Ses adversaires lui reprochaient de n’avoir vendu aux Maliens que des slogans, en flattant leur orgueil bafoué…
Néanmoins, le peuple malien est encore mobilisé. On voit des manifestations presque tous les jours à Bamako, et beaucoup pointent du doigt l’armée française et la Minusma, qui ne sont pas allés en renfort…
Là aussi, c’est le retour aux incantations. Vous ne partez pas en guerre avec l’armée des autres. C’est agaçant de s’en prendre de la sorte à ceux qui ont versé leur sang pour sauver l’honneur de votre pays. Vous ne déclenchez pas une nouvelle guerre, alors que vous avez encore besoin de l’aide des autres pour panser les plaies de la précédente.Et puis, avant d’accuser les autres, les Maliens devraient peut-être s’interroger sur l’usage qu’ils font de l’assistance qu’on leur apporte. Ils ne sont pas seuls au monde ! Ce qu’ils font aujourd’hui pourrait décourager les donateurs, par rapport à la Centrafrique, par exemple.
Un auditeur a analysé ces événements, en affirmant que les Maliens n’ont pas les moyens de leur orgueil. C’est peut-être féroce, mais cela devrait les faire réfléchir.
De là à cesser de se porter au secours de la Centrafrique, sous prétexte que les Maliens ramènent, d’eux-mêmes, leur pays deux ans en arrière…
Cesser de se porter à leur secours, peut-être pas. Mais les Africains doivent bien comprendre que, de plus en plus, il y a une lassitude dans le monde, par rapport aux problèmes que l’Afrique crée et ne peut résoudre d’elle-même. Des problèmes fabriqués par la main de l’homme, parce qu’ils ne relèvent pas d’un tremblement de terre, d’une éruption volcanique ou d’autres calamités naturelles. C’est surtout le côté répétitif de ces problèmes qui pousse à la lassitude. Comme si cela ne cesserait jamais… La Somalie paraît-elle insoluble ? La RDC s’invite aussitôt. Et elle n’en est pas sortie, que le Mali s’y met, à son tour.Et lorsque l’on croit le Mali sorti d’affaires, il faut déjà se pencher sur la Centrafrique. Et pendant que l’on vole au secours de la Centrafrique, les leaders du Soudan du Sud déclenchent un carnage, chez eux. Et voilà que le Mali resurgi à nouveau. En attendant le prochain… Avouez que c’est épuisant !

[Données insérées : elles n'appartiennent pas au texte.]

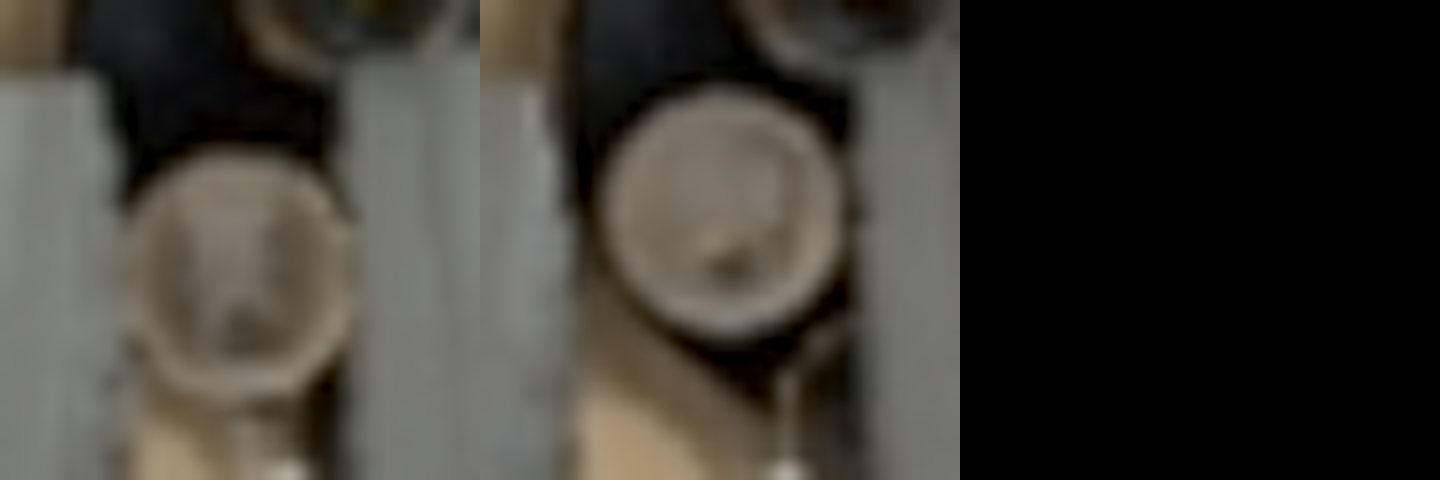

Une confidence : même les Africains commencent à s’en lasser.
L’on ne peut pas pour autant ne pas intervenir…
Non. Mais il serait peut-être temps, pour ceux qui veulent vraiment aider l’Afrique, d’investir un peu plus spontanément sur les pays sérieux, une partie de ce qu’ils déboursent, souvent à contrecœur, pour réparer les dégâts de ceux qui n’ont d’autres projets que d’abîmer leur propre patrie.
Il faut commencer à récompenser sérieusement ceux qui font, sur la durée, des efforts de rigueur dans la gestion économique, et des progrès constants sur le plan de l’état de droit et de la démocratie. Il faut mettre en valeur et privilégier un peu plus les meilleurs, pour contraindre les cancres à renoncer à leurs mauvaises habitudes.